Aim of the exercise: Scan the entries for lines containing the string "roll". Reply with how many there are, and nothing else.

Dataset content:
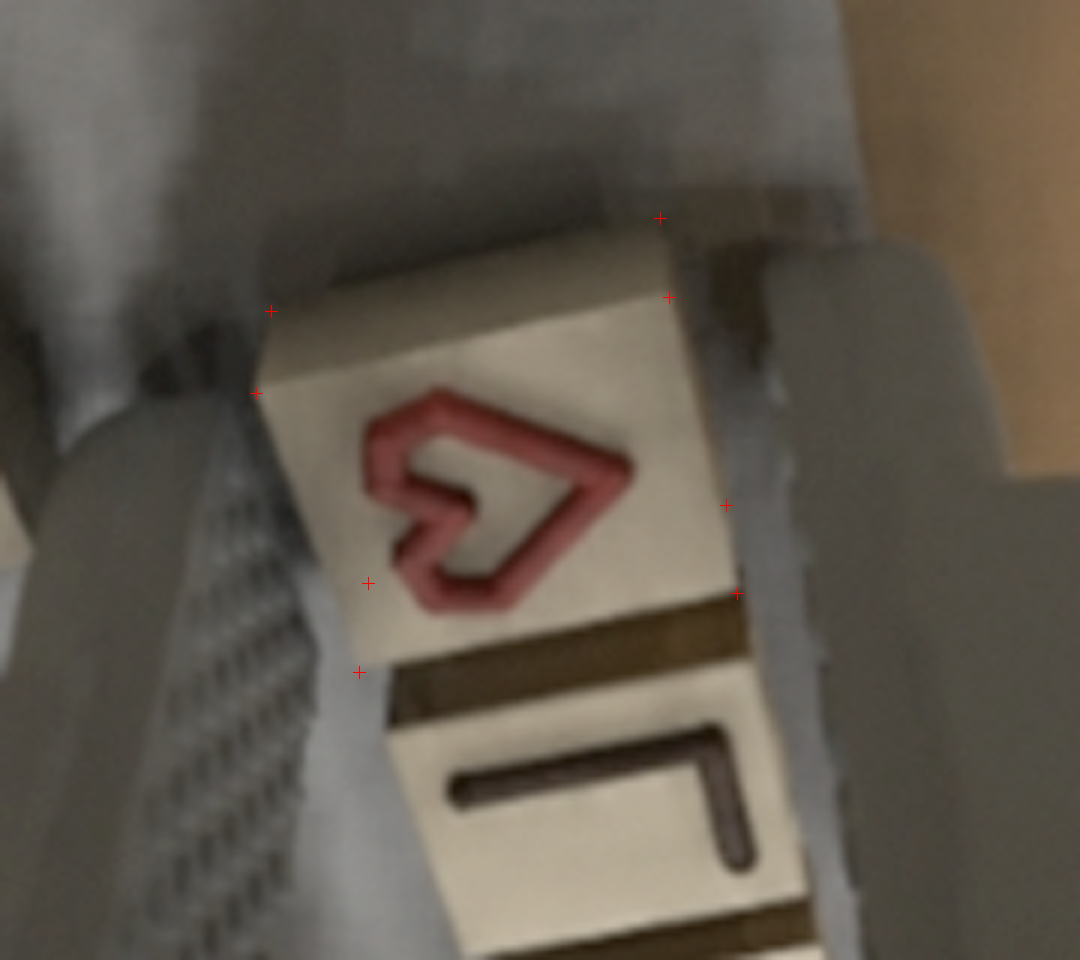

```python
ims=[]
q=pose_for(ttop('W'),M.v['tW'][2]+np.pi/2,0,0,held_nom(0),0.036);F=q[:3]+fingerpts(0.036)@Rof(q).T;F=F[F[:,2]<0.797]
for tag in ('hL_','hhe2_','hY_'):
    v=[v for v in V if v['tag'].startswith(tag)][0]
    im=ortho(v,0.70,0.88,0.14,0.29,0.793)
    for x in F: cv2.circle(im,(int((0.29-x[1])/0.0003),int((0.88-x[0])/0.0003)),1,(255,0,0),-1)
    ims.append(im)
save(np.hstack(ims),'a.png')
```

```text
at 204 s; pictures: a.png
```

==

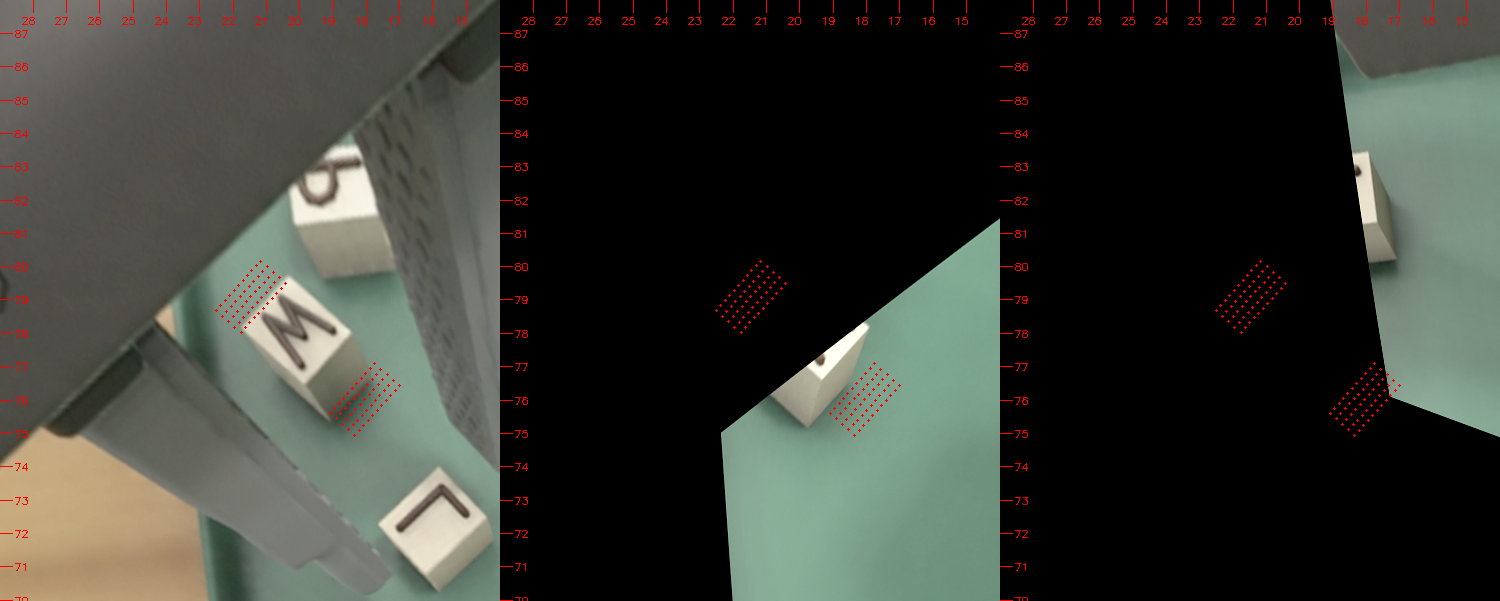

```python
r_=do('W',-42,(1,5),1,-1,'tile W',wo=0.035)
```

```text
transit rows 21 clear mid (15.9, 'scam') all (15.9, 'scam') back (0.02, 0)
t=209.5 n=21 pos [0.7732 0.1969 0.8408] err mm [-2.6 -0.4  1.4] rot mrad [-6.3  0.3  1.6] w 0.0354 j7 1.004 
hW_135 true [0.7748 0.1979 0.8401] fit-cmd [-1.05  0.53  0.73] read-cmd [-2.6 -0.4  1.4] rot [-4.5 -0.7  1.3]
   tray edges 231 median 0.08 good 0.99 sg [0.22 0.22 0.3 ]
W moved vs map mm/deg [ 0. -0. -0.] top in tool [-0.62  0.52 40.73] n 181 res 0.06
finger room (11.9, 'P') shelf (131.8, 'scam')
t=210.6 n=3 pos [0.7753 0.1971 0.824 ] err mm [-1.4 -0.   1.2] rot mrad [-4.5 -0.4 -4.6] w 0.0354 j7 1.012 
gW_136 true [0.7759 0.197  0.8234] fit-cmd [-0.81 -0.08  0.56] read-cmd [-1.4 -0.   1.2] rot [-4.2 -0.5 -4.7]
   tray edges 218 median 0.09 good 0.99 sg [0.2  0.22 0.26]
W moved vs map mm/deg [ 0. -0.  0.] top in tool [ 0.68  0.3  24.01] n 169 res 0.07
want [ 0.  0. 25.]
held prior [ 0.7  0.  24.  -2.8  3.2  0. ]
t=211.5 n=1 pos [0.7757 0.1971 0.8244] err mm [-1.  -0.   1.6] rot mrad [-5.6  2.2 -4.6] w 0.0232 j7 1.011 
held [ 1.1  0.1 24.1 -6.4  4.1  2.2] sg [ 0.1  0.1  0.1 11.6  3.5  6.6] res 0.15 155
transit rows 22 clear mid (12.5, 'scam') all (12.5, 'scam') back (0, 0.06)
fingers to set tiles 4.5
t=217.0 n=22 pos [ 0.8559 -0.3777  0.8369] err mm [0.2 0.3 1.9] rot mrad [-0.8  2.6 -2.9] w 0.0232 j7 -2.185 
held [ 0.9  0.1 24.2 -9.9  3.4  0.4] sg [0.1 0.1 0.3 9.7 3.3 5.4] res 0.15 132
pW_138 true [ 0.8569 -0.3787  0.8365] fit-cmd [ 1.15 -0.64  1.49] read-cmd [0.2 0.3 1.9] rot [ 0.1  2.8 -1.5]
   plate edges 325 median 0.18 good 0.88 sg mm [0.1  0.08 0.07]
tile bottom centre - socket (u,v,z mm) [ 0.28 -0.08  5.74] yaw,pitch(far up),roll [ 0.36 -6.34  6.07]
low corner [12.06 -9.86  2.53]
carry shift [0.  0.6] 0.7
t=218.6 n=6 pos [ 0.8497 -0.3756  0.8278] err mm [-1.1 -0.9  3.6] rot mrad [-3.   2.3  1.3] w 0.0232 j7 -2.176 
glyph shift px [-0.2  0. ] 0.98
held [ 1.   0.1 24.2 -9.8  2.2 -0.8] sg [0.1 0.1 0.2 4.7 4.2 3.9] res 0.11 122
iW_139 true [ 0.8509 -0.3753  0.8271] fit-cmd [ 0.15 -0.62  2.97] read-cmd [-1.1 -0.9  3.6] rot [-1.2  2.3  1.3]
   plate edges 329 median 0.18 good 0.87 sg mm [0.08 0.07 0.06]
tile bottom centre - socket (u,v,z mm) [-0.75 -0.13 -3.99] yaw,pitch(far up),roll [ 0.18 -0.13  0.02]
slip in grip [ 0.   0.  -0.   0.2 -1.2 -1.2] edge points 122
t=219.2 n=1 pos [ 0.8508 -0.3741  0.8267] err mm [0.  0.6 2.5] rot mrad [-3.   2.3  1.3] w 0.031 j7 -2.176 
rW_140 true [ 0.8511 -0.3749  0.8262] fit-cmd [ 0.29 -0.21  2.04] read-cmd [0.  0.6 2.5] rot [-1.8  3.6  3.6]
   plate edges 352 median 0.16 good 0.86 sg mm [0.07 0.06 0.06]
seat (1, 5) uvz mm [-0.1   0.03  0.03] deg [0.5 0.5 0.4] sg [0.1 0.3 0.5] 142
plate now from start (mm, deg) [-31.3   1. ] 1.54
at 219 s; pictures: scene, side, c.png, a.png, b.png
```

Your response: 2